Specifically, Madala argued that the determination of a primary caregiver's sentence should include consideration of:the ages and special needs of the minor children, the nature and character of the primary caregiver, the seriousness and prevalence of the offence committed and the degree of moral blameworthiness on the part of the accused. In a case where the primary caregiver is a first offender, has committed a relatively minor offence, has shown remorse and contrition and the children are of a tender age requiring special attention, the sentencing officer will be wary to send such a person to prison. Where, as is the situation with M, the primary caregiver is a recidivist who continues to commit crimes of a similar nature even whilst on bail and the children are relatively closer to their teens, it would be folly and a show of 'maudlin sympathy' to impose a non-custodial sentence. In such circumstances the primary caregiver may not escape a custodial sentence... As a court of final instance in all constitutional matters, it is imperative that this Court does not set a precedent which creates the impression that primary caregivers must be given a slap on the back of their wrists in spite of the seriousness of the offences they have committed.Madala thus emphasised the fact that M had a prior conviction for fraud, which led him to conclude that, "M has not learnt from her previous brushes with the law" and that she lacked "remorse". Likewise, "it is reasonable to conclude that she was motivated by greed rather than need as she was gainfully employed at the time the offences were perpetrated". Finally, he considered the seriousness of fraud as a criminal offence and South Africa's high crime rate. These considerations, among others, led him to conclude that a prison sentence would, in this case, serve societal interests that outweighed the interests of M's children.
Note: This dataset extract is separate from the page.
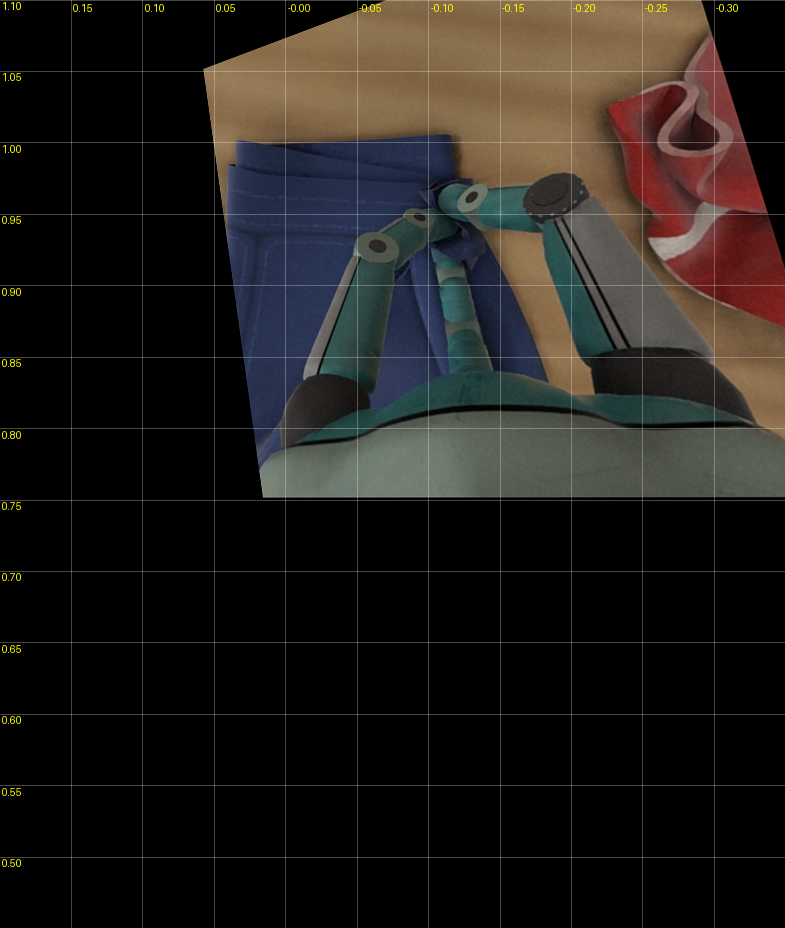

== Reception and significance ==
Sachs's judgment was widely admired, and the Guardian reported in 2009 that it was "cited in courts worldwide". It was welcomed in particular for elucidating the content of the paramountcy principle and providing guidance about whether and how the principle was to be balanced against conflicting interests. Similarly, Ann Skelton, who represented the amicus curiae in the proceedings, described it as "the Court's clearest and most detailed explanation to date of the content and scope of children's rights as set out in section 28 of the Constitution"; according to Skelton, the judgment "developed child law significantly", and Sachs's discussion of correctional supervision additionally contributed to the Constitutional Court's emerging jurisprudence on restorative justice. A 2019 survey by Skelton found that S v M was the most quoted of all cases in South African child law.

In the 2011 matter of S v S, the Constitutional Court considered how S v M should be applied in cases where the convicted parent was less unambiguously the sole or primary caregiver to her children; in that case, the majority held that S v M did not apply because the convicted parent was married and lived with her husband. Stephan Terblanche of the University of KwaZulu-Natal argued that, more generally, Sachs's guidelines in S v M were frequently ignored or only half-heartedly applied by courts.